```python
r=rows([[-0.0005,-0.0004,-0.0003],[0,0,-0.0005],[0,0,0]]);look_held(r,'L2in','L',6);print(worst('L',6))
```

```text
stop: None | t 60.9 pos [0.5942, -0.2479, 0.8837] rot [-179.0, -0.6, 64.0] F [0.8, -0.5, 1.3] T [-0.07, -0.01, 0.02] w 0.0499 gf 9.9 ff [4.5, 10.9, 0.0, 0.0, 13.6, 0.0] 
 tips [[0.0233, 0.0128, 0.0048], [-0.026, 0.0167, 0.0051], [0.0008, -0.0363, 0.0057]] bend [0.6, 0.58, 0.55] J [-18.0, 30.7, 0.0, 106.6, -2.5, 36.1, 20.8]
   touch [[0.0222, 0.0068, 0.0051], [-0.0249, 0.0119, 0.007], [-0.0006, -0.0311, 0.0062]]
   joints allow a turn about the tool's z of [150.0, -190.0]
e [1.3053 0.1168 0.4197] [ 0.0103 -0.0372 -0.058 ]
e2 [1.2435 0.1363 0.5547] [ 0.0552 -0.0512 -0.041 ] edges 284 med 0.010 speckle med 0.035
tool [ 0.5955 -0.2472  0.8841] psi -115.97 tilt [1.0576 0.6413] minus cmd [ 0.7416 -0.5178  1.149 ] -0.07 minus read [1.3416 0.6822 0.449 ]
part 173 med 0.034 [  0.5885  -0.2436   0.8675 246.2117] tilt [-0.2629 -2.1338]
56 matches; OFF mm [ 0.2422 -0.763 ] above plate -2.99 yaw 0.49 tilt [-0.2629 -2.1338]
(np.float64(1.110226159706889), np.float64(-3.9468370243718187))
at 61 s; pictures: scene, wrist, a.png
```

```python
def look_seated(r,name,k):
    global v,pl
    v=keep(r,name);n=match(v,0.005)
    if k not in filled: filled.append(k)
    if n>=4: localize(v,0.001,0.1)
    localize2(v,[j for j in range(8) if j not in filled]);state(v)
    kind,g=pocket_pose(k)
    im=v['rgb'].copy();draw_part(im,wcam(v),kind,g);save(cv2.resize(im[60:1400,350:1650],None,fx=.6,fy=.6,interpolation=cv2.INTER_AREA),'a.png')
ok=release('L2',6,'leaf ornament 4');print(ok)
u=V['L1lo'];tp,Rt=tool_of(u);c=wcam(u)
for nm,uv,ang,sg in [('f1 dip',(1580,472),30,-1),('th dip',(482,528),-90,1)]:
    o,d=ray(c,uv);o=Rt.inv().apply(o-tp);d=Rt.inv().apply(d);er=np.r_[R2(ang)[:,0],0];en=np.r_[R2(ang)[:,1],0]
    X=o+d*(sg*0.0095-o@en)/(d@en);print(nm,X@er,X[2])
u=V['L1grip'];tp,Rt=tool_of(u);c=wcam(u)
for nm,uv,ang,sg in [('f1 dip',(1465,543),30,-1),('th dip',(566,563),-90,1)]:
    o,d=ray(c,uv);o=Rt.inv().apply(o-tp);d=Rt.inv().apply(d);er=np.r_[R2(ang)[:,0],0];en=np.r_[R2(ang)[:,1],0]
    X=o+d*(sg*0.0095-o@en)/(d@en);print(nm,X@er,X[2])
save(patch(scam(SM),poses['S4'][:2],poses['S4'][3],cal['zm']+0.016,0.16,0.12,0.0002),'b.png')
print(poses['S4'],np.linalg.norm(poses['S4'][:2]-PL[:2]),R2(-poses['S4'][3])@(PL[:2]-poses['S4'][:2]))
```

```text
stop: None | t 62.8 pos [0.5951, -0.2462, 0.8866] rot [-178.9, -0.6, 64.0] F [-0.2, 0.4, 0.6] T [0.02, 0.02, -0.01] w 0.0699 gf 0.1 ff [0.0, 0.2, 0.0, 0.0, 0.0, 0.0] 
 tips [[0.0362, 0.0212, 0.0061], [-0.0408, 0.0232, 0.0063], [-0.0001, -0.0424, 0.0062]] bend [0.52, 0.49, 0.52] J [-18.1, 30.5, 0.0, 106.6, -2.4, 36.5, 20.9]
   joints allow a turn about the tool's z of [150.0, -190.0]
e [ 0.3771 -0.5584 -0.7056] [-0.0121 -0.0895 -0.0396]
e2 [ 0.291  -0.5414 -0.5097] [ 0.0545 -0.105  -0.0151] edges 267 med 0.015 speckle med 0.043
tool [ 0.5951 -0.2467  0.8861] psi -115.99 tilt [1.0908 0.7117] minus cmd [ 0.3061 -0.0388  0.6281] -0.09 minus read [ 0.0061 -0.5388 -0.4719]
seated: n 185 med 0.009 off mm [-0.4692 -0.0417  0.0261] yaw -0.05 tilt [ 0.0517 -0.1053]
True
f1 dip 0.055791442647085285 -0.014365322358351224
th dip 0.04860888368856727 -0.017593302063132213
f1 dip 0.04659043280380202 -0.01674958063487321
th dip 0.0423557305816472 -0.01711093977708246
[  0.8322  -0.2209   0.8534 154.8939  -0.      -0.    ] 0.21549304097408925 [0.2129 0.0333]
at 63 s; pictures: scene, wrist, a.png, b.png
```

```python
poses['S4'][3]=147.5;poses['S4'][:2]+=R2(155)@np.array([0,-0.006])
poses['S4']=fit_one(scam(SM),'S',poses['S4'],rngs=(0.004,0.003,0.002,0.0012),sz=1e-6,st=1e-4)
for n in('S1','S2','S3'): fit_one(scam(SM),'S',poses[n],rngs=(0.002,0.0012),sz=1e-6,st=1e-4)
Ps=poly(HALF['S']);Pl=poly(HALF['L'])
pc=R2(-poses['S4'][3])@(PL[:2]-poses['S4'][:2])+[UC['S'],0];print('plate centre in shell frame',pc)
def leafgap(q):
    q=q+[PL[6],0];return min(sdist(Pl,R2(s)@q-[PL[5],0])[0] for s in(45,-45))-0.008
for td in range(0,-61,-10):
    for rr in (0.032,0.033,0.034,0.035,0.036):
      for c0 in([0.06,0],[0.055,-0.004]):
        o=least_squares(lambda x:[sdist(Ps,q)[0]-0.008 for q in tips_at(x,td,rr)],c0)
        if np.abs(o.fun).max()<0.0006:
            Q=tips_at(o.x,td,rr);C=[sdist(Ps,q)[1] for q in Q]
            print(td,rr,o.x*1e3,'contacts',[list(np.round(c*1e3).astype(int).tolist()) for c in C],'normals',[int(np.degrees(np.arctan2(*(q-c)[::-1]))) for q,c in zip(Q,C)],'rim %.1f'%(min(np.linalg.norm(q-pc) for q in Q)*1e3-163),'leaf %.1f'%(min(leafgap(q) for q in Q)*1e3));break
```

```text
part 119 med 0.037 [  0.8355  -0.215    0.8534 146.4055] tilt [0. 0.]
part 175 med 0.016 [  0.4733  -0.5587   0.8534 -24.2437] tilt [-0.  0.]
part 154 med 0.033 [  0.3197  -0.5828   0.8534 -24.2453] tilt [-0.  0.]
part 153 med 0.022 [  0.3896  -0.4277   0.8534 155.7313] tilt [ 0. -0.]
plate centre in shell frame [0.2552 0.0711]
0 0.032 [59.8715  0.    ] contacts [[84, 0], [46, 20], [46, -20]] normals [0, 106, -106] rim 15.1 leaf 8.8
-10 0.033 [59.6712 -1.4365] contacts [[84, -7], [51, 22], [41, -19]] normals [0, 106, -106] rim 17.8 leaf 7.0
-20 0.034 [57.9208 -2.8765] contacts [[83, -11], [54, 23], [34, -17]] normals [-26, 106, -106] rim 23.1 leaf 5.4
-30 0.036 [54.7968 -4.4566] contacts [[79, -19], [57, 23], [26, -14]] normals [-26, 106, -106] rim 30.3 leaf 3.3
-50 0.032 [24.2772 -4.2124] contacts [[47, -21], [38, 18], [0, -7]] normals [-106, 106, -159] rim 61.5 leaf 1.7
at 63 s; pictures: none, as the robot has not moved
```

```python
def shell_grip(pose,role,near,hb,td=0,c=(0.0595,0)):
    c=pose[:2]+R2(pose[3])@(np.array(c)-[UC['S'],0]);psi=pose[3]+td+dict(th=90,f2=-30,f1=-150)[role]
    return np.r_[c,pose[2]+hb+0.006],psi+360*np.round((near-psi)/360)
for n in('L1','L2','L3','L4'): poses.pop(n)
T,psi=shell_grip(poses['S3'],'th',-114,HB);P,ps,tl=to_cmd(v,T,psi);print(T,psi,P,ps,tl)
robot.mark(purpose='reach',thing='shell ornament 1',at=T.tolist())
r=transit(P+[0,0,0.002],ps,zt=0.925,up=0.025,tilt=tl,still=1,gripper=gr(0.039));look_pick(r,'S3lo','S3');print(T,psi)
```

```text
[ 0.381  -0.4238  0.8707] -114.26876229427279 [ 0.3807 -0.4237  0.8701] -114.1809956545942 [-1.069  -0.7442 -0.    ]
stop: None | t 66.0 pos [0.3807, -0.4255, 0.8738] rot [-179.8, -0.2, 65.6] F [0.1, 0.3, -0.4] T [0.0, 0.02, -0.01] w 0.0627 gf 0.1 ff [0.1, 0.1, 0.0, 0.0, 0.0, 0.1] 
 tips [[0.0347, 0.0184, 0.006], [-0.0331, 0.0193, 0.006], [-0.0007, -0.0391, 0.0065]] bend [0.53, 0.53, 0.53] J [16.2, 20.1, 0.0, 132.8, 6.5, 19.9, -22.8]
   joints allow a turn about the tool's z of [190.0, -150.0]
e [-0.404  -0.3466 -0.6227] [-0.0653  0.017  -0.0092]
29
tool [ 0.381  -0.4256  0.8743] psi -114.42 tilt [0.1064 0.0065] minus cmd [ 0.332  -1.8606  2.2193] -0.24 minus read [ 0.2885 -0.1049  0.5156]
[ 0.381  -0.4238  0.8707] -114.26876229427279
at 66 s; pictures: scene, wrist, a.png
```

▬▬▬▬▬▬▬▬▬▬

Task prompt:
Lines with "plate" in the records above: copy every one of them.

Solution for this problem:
56 matches; OFF mm [ 0.2422 -0.763 ] above plate -2.99 yaw 0.49 tilt [-0.2629 -2.1338]
pc=R2(-poses['S4'][3])@(PL[:2]-poses['S4'][:2])+[UC['S'],0];print('plate centre in shell frame',pc)
plate centre in shell frame [0.2552 0.0711]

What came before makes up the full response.